わたしたちは、2020年10月30日(金)JR東海に対し、
静岡県内区間(10.7キロメートル)の工事差し止めを求め、静岡地裁に提訴しました。
なぜ、訴訟に踏み切ったのか。
新型コロナウイルスの感染が拡大し、東海道新幹線の乗車率は一時10%まで落ち込みました。
リモート会議や在宅ワークが一気に普及し、いまや常識と言っても過言ではありません。
日本全体の人口減少もあり、将来的に鉄道での高速移動の需要が増大することは考えられません。
JR東海の「リニアが拓く東京-名古屋-大阪の人口6500万巨大都市経済圏」の構想は幻想となるでしょう。
また、このリニア新幹線の工事により、南アルプスに巨大なトンネルを掘ることになり、なにも対策をとらない場合、
大井川の水量が毎秒2トン減少することが判明しJR東海も認めています。
実際にリニアの実験線がある山梨県では、井戸が枯れるなどの「水枯れ」が発生しています。
「静岡県がリニア中央新幹線の建設を邪魔している」という人もいますが、大井川の水の減少は、中下流域の62万人の
くらしと、生業に直結する問題なのです。
そして、この工事により静岡県民の貴重な財産である、南アルプスの自然と生態系に、取り返しがつかない影響が出る
ことは避けられません。
リニア中央新幹線建設工事は、静岡県民にとって「百害あって一利なし」なのです。
静岡県知事 鈴木 康友 様
静岡県内リニア工事について
スピード感よりも県民の安心第一の対話を求める署名
JR東海の『環境影響評価準備書』(2013年9月)においてリニア新幹線工事によって大井川の流量が毎秒2トン減ると明記され、「命の水」と「かけがえのない環境」が壊されてしまうと静岡県民に衝撃が走りました。『準備書』に対する知事意見(2014年3月)以降、静岡県は「トンネル湧水の全量戻し」(県ホームページ)の主張を堅持してきました。リニア新幹線工事実施計画(その1)の認可(2014年10月)に至るアセス手続きの最終段階である『環境影響評価書』(2014年4月)に対して、2014年7月に国土交通大臣が示した「地元の理解と協力を得ることが不可欠」との意見を踏まえて、どうすれば工事湧水を全量戻すことができ「水と環境」を守れるかについて、静岡県とJR東海との間で対話が始まりました。

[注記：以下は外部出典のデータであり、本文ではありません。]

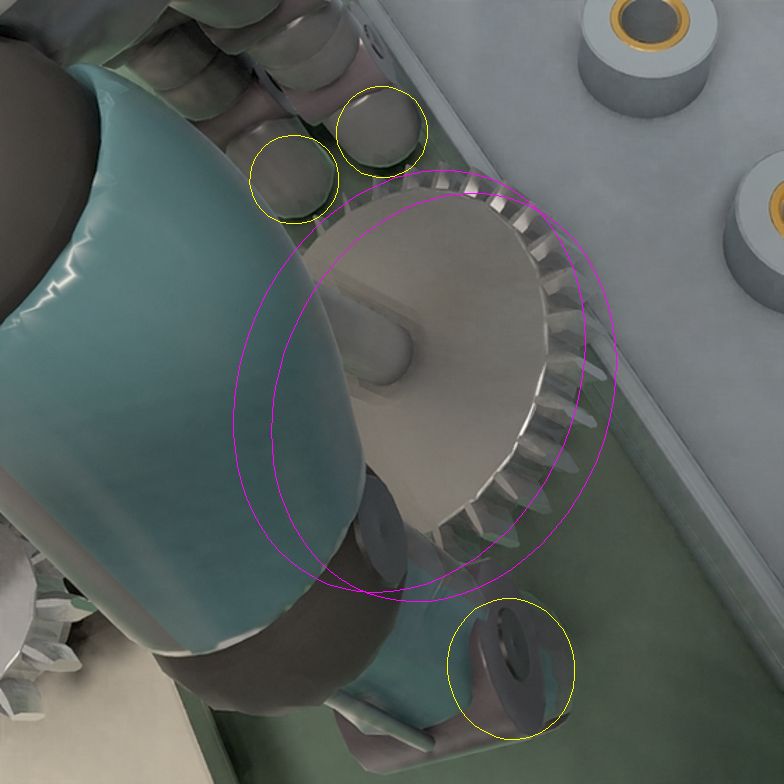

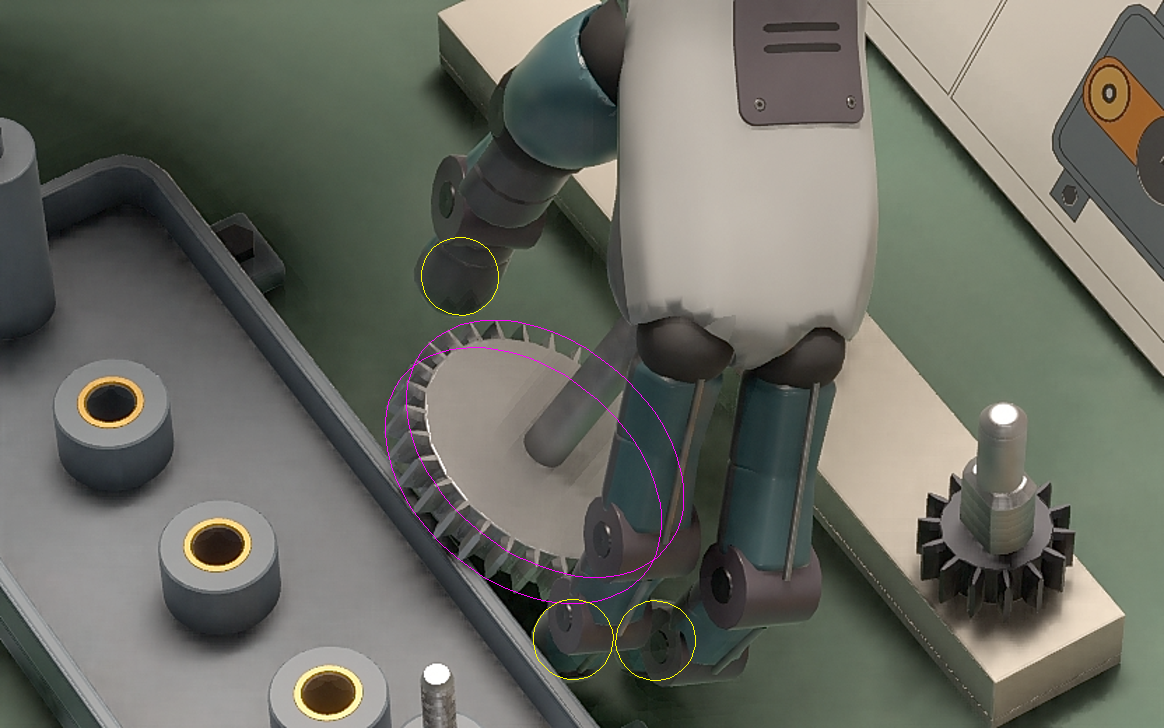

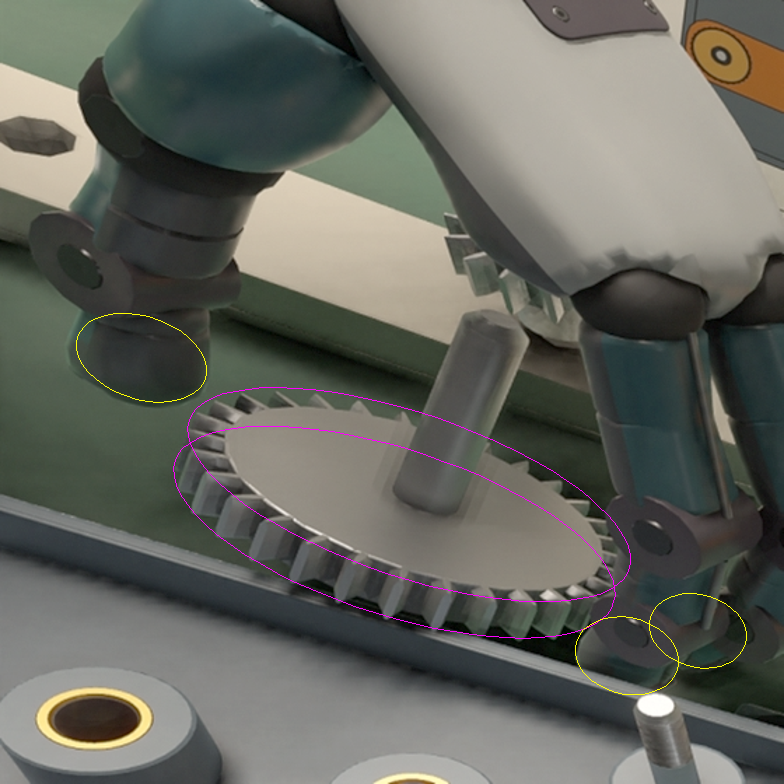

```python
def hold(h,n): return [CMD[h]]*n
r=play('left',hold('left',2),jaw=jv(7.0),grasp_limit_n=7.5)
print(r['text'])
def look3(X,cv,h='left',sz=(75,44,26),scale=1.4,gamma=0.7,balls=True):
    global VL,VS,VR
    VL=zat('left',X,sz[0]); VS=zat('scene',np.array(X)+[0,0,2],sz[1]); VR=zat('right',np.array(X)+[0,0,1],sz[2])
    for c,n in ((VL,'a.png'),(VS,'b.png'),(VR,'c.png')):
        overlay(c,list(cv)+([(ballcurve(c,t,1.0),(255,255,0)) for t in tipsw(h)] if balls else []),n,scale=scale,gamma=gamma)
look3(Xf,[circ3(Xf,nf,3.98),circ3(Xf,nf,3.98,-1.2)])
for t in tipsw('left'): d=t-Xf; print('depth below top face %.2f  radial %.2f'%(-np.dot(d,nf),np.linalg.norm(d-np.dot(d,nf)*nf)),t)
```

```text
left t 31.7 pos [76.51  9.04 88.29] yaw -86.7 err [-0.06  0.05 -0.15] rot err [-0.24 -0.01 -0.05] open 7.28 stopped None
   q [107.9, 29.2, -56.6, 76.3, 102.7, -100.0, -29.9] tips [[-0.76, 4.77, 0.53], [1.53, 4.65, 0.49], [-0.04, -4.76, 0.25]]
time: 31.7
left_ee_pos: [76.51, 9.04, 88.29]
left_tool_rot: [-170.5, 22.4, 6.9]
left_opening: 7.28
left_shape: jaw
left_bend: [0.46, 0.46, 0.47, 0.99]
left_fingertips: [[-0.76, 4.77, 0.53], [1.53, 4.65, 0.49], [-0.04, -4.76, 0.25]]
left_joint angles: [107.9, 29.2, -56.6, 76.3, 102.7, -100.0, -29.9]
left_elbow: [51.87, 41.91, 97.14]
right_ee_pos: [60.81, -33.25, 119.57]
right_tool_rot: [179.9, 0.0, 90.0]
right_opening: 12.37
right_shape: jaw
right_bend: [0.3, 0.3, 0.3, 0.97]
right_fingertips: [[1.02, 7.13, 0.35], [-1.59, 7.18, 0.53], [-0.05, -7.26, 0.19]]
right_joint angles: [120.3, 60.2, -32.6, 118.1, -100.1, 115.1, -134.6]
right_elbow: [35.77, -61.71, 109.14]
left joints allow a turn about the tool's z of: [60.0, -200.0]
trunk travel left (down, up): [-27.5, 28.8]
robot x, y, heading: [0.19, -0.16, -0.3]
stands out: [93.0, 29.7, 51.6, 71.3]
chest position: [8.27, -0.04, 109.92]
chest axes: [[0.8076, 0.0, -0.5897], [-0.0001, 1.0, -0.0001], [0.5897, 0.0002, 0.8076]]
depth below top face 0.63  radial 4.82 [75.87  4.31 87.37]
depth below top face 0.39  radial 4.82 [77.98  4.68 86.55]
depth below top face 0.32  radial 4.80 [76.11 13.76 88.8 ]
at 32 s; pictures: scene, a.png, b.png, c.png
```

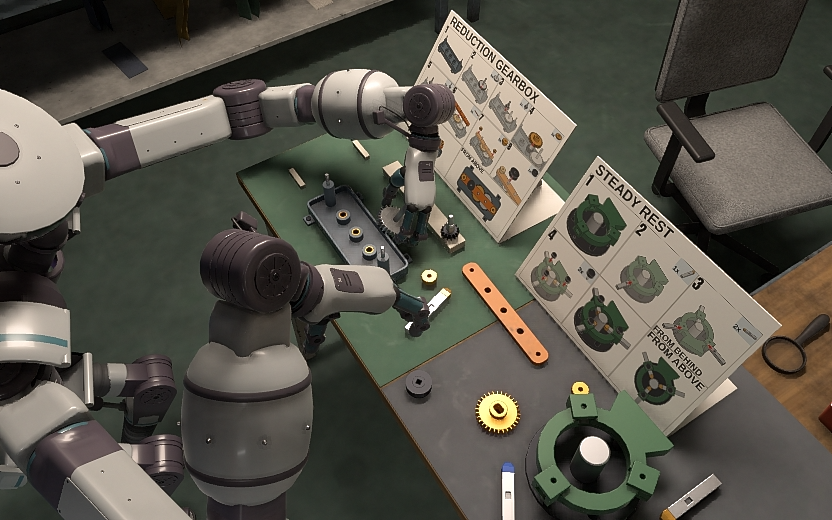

対話は3つの分野、水問題、生物多様性問題、残土問題にわたって「全量戻し」を軸に行われましたが、2025年6月の地質構造・水資源専門部会において、県が「水問題について対話完了」としたことは県民に大きな不安を与えました。なぜなら、水資源に影響を与えないようにするために山梨工区山梨県側の工事のやり方について長い期間の対話を重ねたにもかかわらず、もっとも大事な静岡県内工事についてはほとんどふれられていないことが、県民にとって大いに疑問だからです。
岐阜県瑞浪市のリニア工事でトンネル湧水が止まらず、JR東海はとうとう湧水を止める対策自体をあきらめました。大湫(おおくて)地区の井戸が涸れ、家が傾き続けていることは静岡県民にとって他人事ではありません。南アルプスはスケールの大きな特殊な地質を持ち、トンネル工事により断層破砕帯内の水が枯渇してしまうことは、多くの地質学者が指摘するところです。
生物多様性や残土問題を含めて、スピード感を重視するのではなく県民の安心を第一に考えて納得できる対話を進めていただくよう要請します。また、対話の結果を受けて、知事が「水と環境」を守る確証を得られないときは工事を許可しないよう要請します。
請願項目
1.スピード感重視ではなく、県民が納得するまでJR東海と対話を継続すること。
2.「水と環境」を守る確証を得られないときは工事を許可しないこと。